Mathematical Modelling to Understand Epidemics
The dominant features of an epidemic, such as its overall severity, its distribution over areas of land, and its evolution through time are the result of the dynamic interactions of the host and pathogen systems, both of which are influenced by numerous complex biological processes. If successful disease control strategies are to be designed, it is important that the pathologist has an understanding of what are the most important processes, and how they combine to define the dynamics of an epidemic. Mathematical models can be used to develop understanding of quantitative, or qualitative behaviour, or to make predictions of the dynamics of biological systems. At SCRI, pathologists and mathematicians are working together in order to bring mathematical modelling to bear on problems in plant epidemiology.

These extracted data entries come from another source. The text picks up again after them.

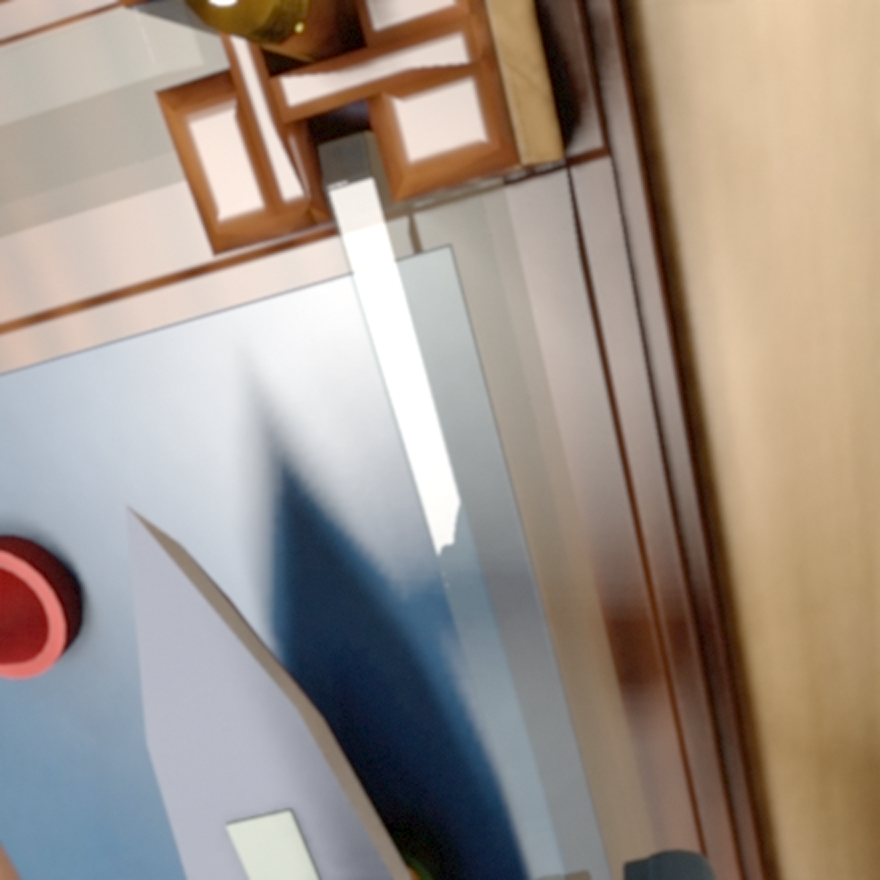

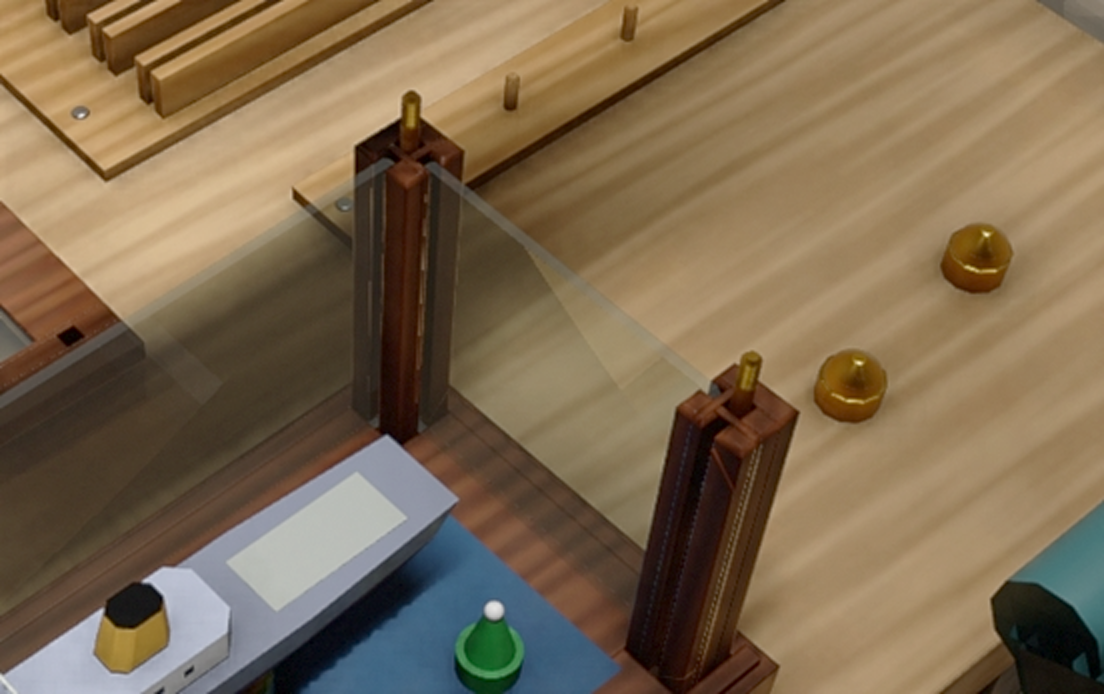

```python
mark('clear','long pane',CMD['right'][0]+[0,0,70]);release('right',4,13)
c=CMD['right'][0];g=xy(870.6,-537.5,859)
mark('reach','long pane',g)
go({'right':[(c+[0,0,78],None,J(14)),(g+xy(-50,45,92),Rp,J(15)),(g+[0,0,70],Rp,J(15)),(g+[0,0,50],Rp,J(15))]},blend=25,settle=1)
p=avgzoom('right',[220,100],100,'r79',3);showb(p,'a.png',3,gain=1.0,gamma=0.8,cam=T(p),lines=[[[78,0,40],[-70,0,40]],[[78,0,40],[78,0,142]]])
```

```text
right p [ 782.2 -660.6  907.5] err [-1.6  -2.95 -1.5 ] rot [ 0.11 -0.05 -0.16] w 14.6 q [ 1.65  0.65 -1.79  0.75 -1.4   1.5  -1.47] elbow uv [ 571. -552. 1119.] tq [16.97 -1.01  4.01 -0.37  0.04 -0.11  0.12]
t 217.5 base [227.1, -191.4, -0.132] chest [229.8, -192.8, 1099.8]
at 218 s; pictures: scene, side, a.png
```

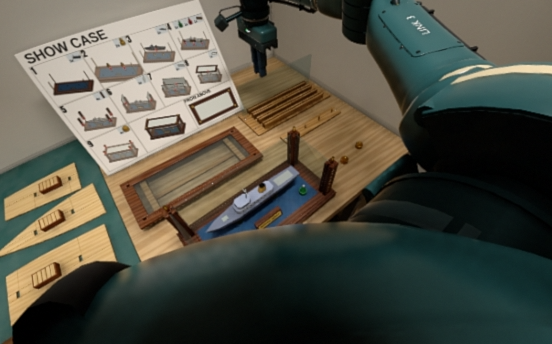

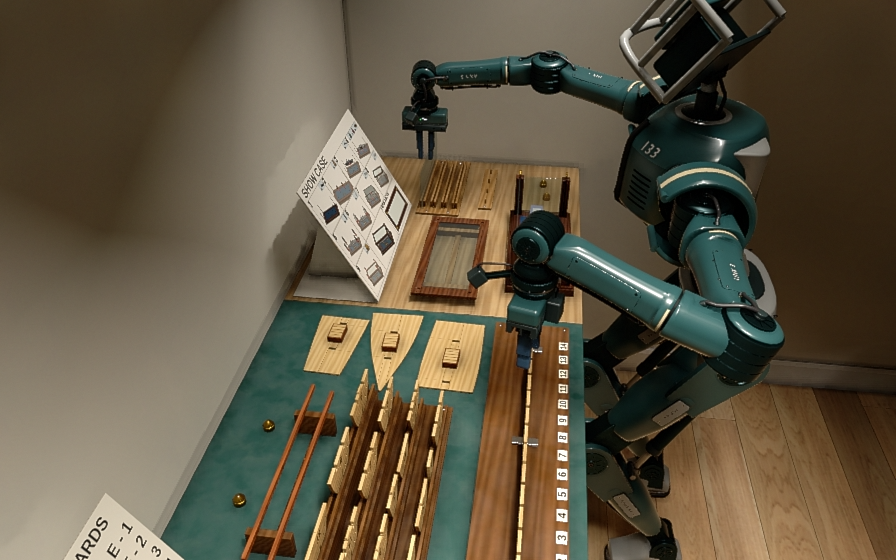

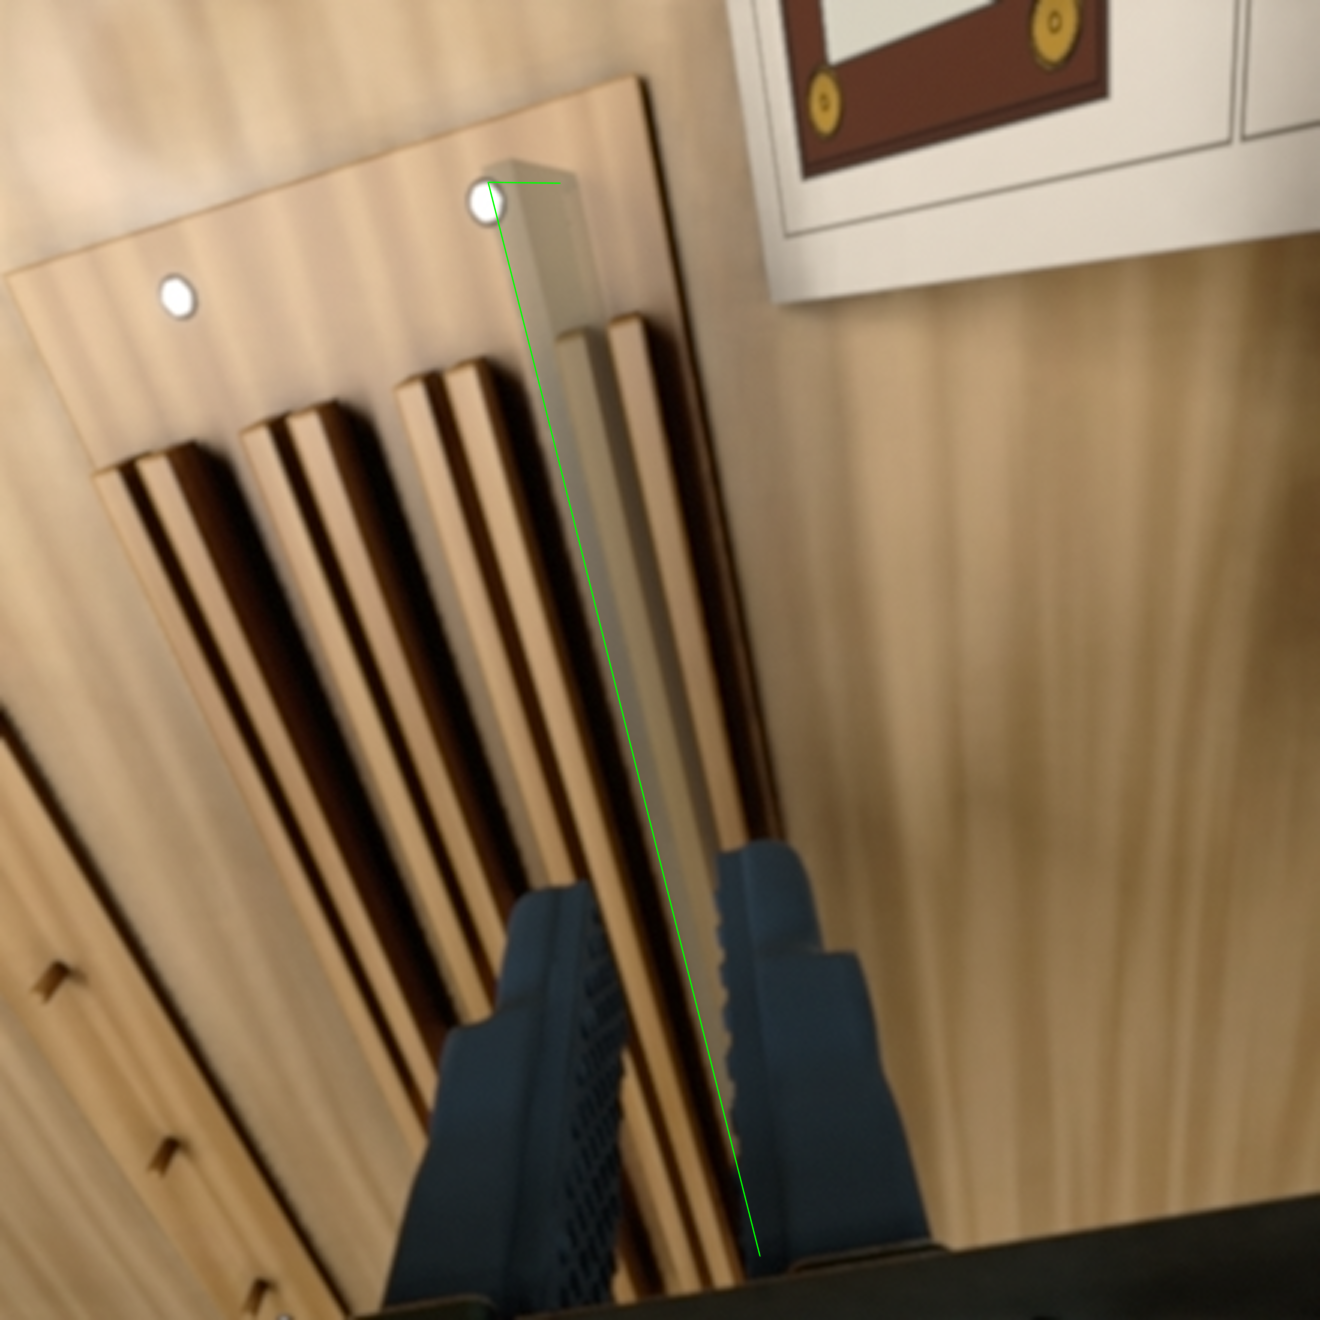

In this approach, the main biological interactions between host and host, host and pathogen, or pathogen and pathogen are represented in the form of mathematical functions specified by parameters which quantify the relative strengths of interactions or the rates at which processes evolve.
Examples of processes and interactions which are typically represented in models of plant epidemics include gene-for-gene interactions between host and pathogen whereby a host only suffers attack by pathogens with a specific genotype, the development of pathogen populations on hosts, for example, sporulation and lesion growth, and the spatial movement of pathogens from one host to another.
While deterministic models have been extremely successful in some applications, there is now a growing appreciation that in other cases random, or stochastic, processes must be modelled in order to reproduce the behaviour encountered in the real world. These are incorporated into spatial models, an approach which is particularly relevant in plant epidemiology.
In contrast to animal populations, plant populations are unable to mix freely, and whether an individual plant is healthy or diseased is often closely related to the state of other plants in its immediate neighbourhood. These approaches are all being used at SCRI [1, 3, 5].
New statistical methods are also being developed to improve the precision of field trialing [2, 4, 6] and thereby the quality of the resultant data, especially data used in genetic mapping of quantitative traits.

References
[1] Goleniewski G, Newton AC, 1994. Modelling the spread of fungal diseases using a nearest neighbour approach: the effect of geometrical arrangement. Plant Pathology 43, 631-643.
[2] Hackett CA, Reglinski T, Newton AC, 1995. Use of additive models to represent trends in barley field trials. Annals of Applied Biology 127, 391-403.
[3] Goleniewski G, Newton AC, 1993. Modelling aerial and root-borne disease using nearest neighbour spatial simulators. Sixth International Congress of Plant Pathology, Montreal, Abstract number 6.1.2
[4] Hackett CA, Newton AC, 1985. Modelling spatial trends in barley field trials using generalised additive models. Aspects of Applied Biology 43, 59-66.
[5] Newton AC, Gibson G, Cox D, 1995. Understanding plant disease epidemics through mathematical modelling. Scottish Crop Research Institute Annual Report for 1994, 124-127.
[6] Hackett CA, Newton AC, 1996. Improving the accuracy of field trials by modelling spatial trends with generalised additive models. Scottish Crop Research Institute Annual Report for 1995.